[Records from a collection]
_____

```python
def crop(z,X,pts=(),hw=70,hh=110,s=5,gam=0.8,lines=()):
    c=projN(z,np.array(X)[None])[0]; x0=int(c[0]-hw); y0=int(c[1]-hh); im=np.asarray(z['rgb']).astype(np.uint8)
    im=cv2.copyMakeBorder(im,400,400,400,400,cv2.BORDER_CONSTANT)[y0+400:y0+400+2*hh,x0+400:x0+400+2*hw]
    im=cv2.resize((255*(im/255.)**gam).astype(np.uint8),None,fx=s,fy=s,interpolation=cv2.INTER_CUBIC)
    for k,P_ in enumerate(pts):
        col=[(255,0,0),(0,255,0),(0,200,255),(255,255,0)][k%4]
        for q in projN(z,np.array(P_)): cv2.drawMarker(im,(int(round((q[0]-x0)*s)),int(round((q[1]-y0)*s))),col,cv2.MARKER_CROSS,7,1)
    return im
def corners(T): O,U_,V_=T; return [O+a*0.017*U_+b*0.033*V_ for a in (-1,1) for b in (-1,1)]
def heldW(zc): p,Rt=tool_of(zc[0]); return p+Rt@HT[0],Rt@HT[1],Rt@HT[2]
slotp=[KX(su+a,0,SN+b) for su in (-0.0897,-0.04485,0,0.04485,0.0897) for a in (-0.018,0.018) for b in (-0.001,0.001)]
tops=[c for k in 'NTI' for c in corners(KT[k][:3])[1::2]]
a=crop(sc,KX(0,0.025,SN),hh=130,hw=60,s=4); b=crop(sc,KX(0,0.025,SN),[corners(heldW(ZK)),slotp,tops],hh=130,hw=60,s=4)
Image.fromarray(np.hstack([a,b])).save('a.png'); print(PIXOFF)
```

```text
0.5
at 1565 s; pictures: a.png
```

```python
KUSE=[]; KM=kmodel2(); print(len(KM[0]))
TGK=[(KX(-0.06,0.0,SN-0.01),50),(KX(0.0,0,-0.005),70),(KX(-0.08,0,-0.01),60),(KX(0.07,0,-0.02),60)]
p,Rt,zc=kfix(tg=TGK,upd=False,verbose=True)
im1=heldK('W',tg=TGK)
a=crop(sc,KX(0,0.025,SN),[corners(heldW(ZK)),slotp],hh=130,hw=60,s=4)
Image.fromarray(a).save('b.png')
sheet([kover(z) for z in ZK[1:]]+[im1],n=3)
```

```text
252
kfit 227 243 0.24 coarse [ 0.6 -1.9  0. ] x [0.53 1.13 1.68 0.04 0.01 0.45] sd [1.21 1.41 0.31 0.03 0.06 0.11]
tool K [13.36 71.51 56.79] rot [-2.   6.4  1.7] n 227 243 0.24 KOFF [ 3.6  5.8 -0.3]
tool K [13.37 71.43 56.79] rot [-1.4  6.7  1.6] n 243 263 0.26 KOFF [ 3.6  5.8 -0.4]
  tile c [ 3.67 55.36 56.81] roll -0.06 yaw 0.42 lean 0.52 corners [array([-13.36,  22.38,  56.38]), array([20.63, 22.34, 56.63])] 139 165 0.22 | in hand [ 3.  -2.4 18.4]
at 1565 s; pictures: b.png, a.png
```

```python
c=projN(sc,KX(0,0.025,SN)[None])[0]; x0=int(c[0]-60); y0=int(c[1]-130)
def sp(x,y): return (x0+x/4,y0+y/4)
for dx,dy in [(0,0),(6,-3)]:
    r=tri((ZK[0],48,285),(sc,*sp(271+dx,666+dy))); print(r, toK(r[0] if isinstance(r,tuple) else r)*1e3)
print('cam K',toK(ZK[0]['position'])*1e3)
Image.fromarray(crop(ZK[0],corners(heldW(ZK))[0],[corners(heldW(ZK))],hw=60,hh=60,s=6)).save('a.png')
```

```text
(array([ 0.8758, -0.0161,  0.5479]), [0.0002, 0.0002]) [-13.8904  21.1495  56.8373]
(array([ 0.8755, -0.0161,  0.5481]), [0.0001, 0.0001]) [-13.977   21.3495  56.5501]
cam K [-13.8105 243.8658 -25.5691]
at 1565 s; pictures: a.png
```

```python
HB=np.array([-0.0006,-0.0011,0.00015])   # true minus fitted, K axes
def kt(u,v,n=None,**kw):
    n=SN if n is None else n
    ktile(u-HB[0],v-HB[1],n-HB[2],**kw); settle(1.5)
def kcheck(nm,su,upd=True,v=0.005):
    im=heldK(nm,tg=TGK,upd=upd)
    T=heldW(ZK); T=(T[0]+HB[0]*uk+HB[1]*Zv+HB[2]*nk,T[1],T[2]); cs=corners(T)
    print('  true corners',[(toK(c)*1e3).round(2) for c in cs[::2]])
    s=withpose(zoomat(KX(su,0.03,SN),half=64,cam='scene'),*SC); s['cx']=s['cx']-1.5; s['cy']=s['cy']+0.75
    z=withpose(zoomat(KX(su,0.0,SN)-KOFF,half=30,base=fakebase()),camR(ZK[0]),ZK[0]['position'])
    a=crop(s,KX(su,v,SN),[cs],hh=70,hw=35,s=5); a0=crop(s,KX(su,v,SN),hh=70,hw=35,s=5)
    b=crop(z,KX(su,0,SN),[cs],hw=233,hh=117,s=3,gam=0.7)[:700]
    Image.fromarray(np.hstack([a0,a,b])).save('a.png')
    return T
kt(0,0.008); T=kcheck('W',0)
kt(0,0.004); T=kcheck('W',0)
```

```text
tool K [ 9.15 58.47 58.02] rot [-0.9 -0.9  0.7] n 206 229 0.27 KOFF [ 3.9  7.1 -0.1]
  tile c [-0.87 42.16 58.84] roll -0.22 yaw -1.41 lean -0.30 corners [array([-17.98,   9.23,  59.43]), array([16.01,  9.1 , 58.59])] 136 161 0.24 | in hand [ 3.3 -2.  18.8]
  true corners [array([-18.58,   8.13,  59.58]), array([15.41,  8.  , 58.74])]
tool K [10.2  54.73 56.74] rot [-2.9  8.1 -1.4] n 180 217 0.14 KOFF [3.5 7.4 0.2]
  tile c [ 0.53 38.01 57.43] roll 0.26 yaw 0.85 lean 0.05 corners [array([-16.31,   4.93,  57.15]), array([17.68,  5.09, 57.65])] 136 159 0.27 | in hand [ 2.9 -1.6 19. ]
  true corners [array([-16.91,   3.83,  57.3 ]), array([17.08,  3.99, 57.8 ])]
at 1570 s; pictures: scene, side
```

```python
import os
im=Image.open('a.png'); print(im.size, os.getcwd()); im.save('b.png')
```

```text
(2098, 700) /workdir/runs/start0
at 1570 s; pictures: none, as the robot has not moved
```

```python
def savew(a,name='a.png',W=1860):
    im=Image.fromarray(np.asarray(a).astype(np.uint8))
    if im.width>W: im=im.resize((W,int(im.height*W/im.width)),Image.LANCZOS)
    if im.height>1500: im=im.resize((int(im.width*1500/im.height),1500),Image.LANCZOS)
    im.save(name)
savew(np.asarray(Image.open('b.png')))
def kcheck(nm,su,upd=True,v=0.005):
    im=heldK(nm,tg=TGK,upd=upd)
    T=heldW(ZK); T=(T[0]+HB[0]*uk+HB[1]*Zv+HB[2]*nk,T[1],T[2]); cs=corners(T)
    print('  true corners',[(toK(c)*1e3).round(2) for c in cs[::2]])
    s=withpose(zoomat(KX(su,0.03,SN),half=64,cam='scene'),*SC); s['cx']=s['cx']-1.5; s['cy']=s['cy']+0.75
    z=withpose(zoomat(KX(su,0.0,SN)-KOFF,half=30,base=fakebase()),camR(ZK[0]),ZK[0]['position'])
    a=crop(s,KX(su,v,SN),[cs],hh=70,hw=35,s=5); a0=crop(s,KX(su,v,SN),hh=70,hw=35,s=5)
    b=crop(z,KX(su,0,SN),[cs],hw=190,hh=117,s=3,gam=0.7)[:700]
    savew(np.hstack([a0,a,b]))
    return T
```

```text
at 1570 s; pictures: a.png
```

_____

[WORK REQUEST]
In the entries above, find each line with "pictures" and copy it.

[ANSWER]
at 1565 s; pictures: a.png
at 1565 s; pictures: b.png, a.png
at 1565 s; pictures: a.png
at 1570 s; pictures: scene, side
at 1570 s; pictures: none, as the robot has not moved
at 1570 s; pictures: a.png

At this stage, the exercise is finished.